Lawyers, no less than any others, are entitled to arrange their affairs by private contract. This policy is particularly strong where the contract in question memorializes the settlement of a dispute. We generally encourage parties to resolve their differences amicably, as they did here, so there must be very cogent reasons for upsetting an amicable resolution. That the agreement was entered into, as the majority figuratively puts it, “on the courthouse steps,” maj. op. at 474, does not strike me as a compelling reason: Many binding agreements are reached on those steps or even in the courthouse lobby. Proximity to the bench seems to me like a good reason for enforcing these contracts, because it is more likely that parties to such agreements will understand the gravity and consequences of their actions.

Nor is Judge Real’s perception that Chuck did little or no work in the case a sufficient reason for denying enforcement of the contract. The parties to the agreement were wéll aware of the legal and factual basis for their respective positions, and chose to settle *478by giving Chuck almost a fifth of the award. It is inconceivable that experienced lawyers like those of Lieff, Cabraser would give up such a large chunk of their fee unless they thought Chuck might persuade the judge to give her even more. Of course, she reasonably believed the opposite-which is what ensures that the agreement fairly approximates the work actually done by the various lawyers.

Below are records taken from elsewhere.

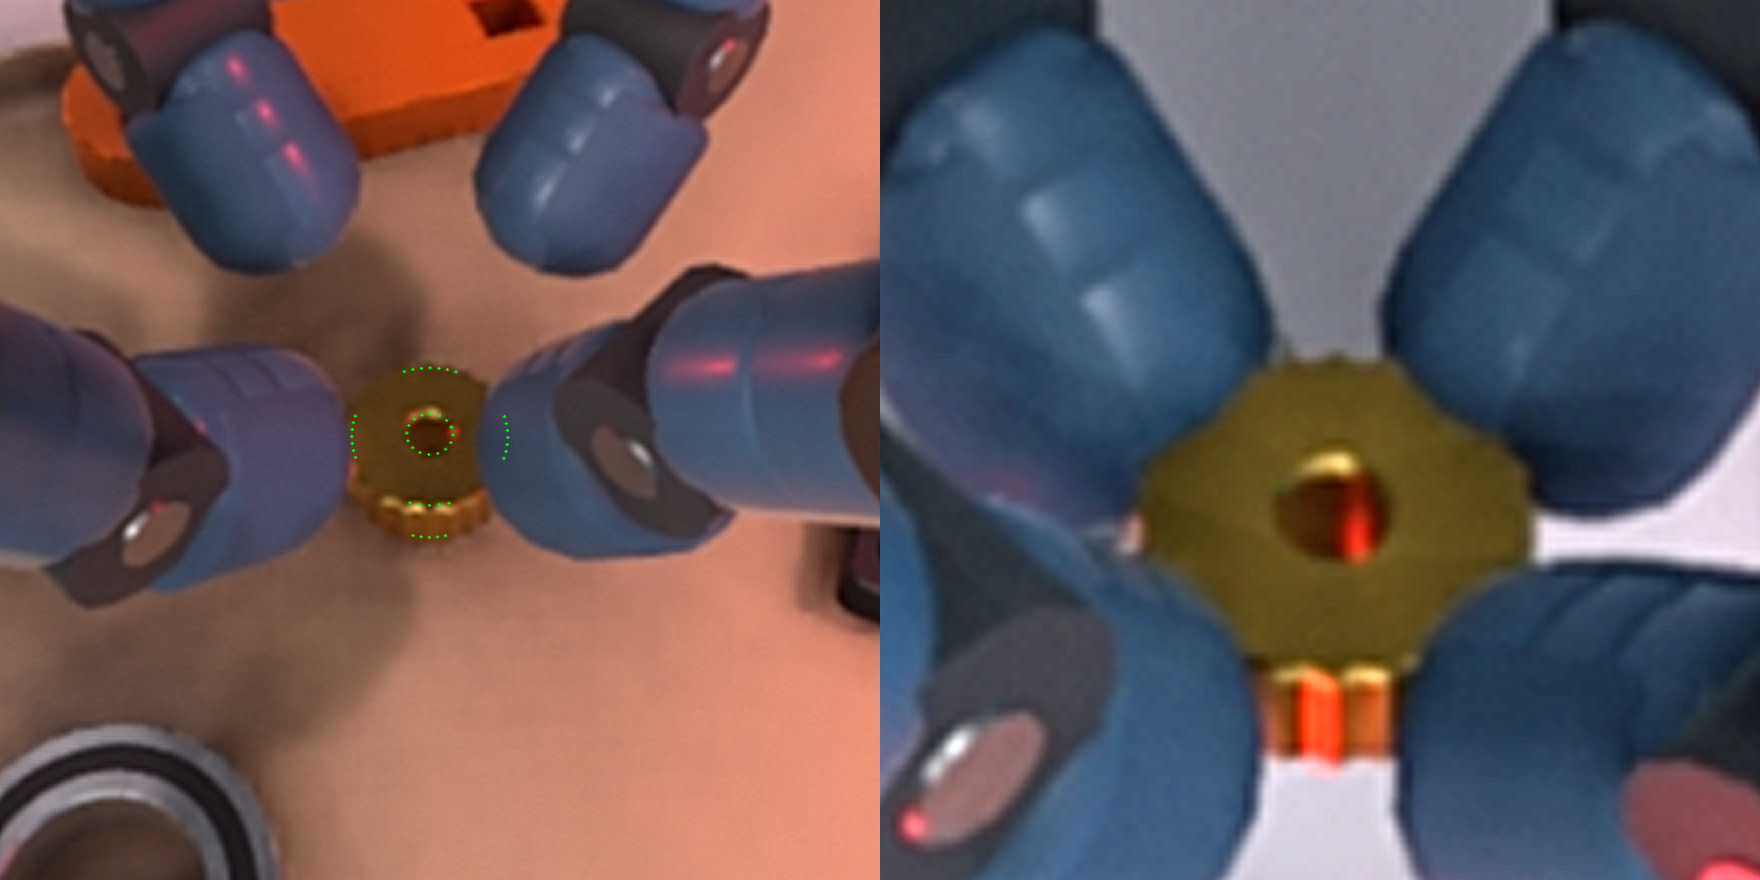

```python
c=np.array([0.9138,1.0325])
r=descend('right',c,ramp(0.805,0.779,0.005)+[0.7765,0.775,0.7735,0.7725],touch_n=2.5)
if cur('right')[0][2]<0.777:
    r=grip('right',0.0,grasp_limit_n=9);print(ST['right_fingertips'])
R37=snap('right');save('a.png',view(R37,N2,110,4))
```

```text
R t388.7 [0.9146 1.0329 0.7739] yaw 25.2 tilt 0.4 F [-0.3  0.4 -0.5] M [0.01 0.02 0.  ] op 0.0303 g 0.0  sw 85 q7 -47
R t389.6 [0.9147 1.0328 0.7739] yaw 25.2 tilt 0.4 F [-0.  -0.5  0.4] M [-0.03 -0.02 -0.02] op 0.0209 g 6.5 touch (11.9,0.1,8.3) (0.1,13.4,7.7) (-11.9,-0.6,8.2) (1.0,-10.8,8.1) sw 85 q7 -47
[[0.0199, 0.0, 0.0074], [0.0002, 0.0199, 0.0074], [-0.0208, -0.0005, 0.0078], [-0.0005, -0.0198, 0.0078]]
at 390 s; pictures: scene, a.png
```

This is not an agreement entered into under duress; it is not a contract of adhesion; there was no showing of fraud; the parties were not minors or morons. All were well aware of the facts and law underlying their respective claims; they acted on the advice of counsel. There is no reason for failing to hold the parties to the deal they made. As we have said before, “Wise or not, a deal is a deal.” United Food & Commercial Workers Union v. Lucky Stores, Inc., 806 F.2d 1385, 1386 (9th Cir.1986).